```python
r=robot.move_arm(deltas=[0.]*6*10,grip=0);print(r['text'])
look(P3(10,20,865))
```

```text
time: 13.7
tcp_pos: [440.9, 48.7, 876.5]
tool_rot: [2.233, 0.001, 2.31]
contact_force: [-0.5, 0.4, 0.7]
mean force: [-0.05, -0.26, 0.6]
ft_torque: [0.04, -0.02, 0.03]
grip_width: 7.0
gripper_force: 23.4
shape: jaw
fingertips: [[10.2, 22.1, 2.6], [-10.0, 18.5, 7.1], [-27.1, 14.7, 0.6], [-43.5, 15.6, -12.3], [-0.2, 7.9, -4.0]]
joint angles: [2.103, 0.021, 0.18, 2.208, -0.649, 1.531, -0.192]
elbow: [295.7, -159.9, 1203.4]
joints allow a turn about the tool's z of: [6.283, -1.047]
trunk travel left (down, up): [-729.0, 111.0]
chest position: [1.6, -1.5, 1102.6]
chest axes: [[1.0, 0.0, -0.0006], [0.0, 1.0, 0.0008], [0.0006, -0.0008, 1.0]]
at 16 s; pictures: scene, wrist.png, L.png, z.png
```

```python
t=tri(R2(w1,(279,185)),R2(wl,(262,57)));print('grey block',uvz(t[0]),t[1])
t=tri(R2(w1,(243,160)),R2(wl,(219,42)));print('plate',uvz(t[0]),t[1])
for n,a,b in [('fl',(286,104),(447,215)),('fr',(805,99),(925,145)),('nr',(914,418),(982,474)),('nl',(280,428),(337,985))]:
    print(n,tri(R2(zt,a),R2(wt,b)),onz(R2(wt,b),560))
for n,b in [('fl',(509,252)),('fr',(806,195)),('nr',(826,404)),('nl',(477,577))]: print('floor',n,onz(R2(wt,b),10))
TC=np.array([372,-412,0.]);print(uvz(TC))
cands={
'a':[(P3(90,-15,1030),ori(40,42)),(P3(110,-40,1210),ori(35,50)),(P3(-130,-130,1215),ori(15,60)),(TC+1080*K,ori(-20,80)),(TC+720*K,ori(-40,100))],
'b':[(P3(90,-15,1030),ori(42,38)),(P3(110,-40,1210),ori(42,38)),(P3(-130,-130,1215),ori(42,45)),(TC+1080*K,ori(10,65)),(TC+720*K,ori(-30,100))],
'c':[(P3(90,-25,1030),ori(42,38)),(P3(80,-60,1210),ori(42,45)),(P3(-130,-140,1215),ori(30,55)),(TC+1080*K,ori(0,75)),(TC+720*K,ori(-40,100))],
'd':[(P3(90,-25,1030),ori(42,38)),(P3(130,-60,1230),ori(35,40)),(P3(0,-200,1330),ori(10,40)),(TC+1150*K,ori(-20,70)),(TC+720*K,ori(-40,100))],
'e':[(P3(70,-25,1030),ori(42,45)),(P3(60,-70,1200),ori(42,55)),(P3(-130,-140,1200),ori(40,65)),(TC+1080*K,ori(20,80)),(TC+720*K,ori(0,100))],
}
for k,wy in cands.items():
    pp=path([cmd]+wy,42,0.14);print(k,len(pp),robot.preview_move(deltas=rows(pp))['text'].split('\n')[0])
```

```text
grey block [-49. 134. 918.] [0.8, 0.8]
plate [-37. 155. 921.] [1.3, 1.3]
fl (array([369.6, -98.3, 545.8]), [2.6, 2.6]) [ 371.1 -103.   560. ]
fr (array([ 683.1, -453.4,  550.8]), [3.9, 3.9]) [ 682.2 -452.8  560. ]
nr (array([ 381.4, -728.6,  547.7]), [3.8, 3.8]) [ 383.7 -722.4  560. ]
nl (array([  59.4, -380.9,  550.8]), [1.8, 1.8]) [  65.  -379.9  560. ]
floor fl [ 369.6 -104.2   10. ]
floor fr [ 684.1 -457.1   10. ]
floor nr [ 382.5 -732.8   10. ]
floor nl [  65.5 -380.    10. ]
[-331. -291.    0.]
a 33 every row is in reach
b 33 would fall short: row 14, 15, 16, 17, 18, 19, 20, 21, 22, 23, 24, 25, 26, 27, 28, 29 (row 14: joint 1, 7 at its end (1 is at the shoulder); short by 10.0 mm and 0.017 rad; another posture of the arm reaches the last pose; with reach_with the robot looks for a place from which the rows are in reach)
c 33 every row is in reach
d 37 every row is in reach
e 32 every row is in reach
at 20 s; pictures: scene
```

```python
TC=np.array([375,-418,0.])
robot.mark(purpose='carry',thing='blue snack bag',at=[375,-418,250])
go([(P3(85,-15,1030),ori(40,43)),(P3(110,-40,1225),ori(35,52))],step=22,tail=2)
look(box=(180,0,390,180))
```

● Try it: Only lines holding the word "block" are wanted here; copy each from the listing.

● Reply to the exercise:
t=tri(R2(w1,(279,185)),R2(wl,(262,57)));print('grey block',uvz(t[0]),t[1])
grey block [-49. 134. 918.] [0.8, 0.8]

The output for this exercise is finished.